Projections - Movie Reviews
With Jim Sabatini

The Babadook

The Babadook
Essie Davis, Noah Wiseman, Benjamin Winspear, and Tim Purcell

Rated: No rating 
Reviewed by: Jim  
Release date: November 28, 2014 Released by: IFC Films

A horror movie that's quite piercing and smart is rare these days, even better than the recent Oculus (way better than the opaque Ouija) and nearly as stirring and stellar as the more mainstream tale of  The Conjuring. With a gothic-styled setting which is prevalent in the interior designs with dark grey hues. Of course, even in the basement where one's personal belongings are kept.

Jennifer Kent's The Babadook on the surface might seem like your typical monster movie, yet doesn't rely on the gotcha stuff so common in a genre ideal for a medium keen to nastiness. That's done with acuity in part because of the same approach of the James Wan aforementioned chiller with less than cutting edge camera techniques when it comes to shutter, time-lapse and lighting effects.

But, her affecting storytelling has a mercurial quality that examines human fragility and mental illness as exuded by determined realism from its two key players, Essie Davis (Legends of the Guardians) and much younger counterpart Noah Wiseman.

Over half-a-dozen years since the violent passing of her husband (Benjamin Winspear), Amelia (a remarkably gloomy Davis) is hardly well-rested thanks to monster-loving son Samuel (an ululating, occasionally wide-eyed Wiseman) and is prescribed tranquilizers.

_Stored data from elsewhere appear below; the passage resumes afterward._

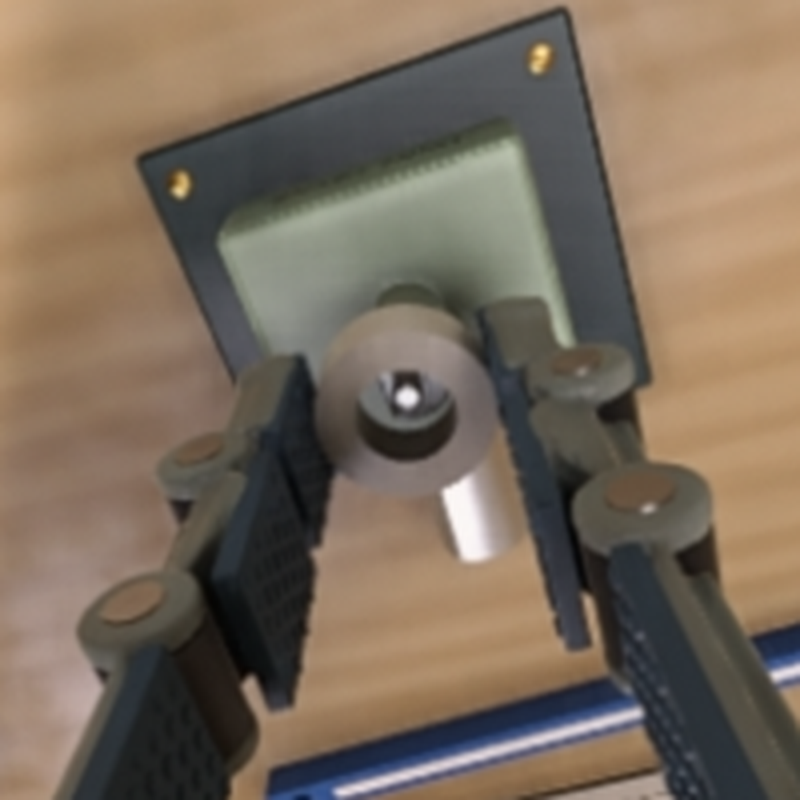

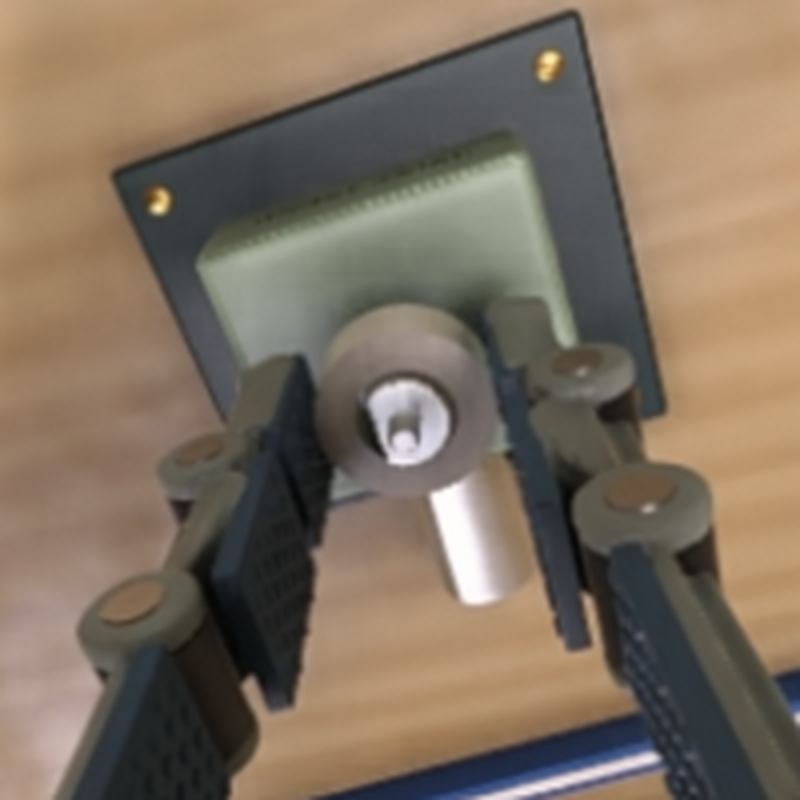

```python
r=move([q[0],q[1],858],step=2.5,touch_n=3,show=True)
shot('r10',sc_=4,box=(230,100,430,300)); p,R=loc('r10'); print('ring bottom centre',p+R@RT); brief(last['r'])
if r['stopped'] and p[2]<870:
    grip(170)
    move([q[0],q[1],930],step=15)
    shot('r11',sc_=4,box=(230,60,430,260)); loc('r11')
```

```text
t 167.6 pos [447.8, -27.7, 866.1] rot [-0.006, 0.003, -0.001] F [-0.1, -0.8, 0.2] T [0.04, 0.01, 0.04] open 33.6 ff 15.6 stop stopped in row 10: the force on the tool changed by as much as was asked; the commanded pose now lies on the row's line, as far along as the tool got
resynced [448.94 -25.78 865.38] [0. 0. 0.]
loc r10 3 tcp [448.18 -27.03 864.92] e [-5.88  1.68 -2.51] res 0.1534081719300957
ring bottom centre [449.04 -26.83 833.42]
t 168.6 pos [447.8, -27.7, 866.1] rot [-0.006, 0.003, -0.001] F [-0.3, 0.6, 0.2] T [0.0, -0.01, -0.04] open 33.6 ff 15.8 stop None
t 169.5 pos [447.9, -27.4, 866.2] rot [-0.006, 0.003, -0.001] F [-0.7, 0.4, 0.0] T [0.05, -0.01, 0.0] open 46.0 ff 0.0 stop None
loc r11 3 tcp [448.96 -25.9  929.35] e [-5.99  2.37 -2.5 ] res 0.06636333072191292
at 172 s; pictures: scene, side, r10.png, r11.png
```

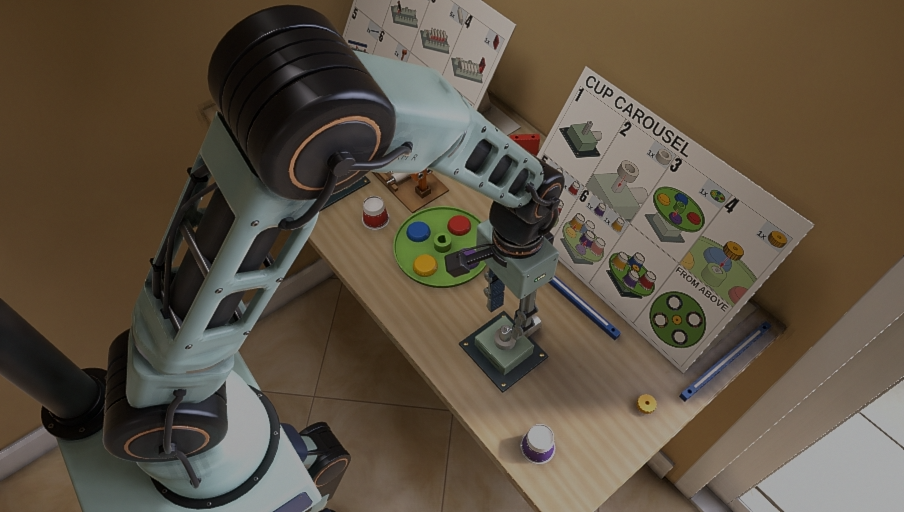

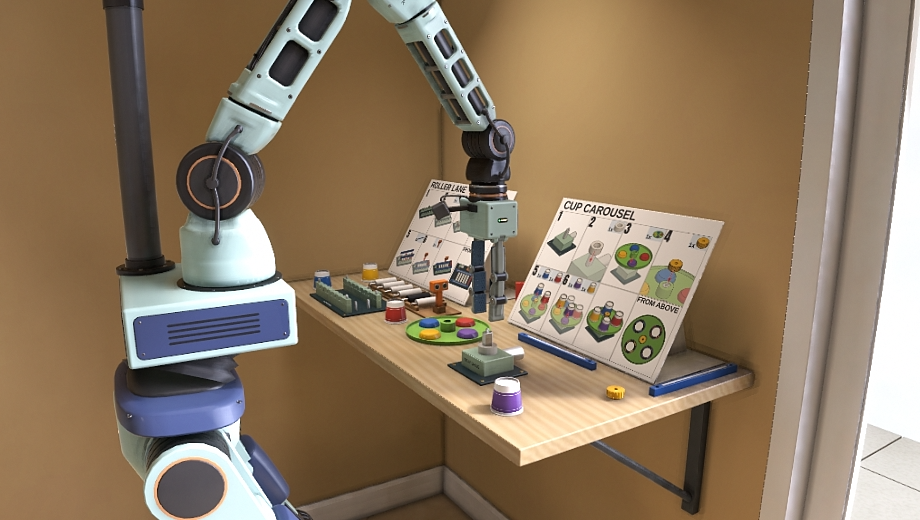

A tautness around impassioned childhood yearning is realized by filmmakers who allow the characters to divulge a lot about themselves. Perhaps to an unnerving level well after Samuel's nature has left him socially incompatible, from schoolmates to family members. Even to freak-out proportions not just in startling, but witty ways.

You feel a haunting jadedness through the lingering lamenting deliberations of Davis as Wiseman's raging naturalism from a steadfastness to the titular, blazoning and menacing creature (Tim Purcell) infiltrating their life in prowling pop-up book fashion. And, Kent stages many scenes that transpire with a creepy presence which prove oddly involving given what's unresolved, painstaking, and too much too handle on their own. Especially as Amelia becomes attuned to her son's seemingly sensationalized surges.

Yeah, The Babadook might seem to the casual on-looker like another flutteringly frenetic boogeyman fright fest. But, in a reasonably short run-time it honestly makes the heart race with relevant psychological impulse throughout all the banging and rattling, as well as Samuel's incessant, if eerie screeching.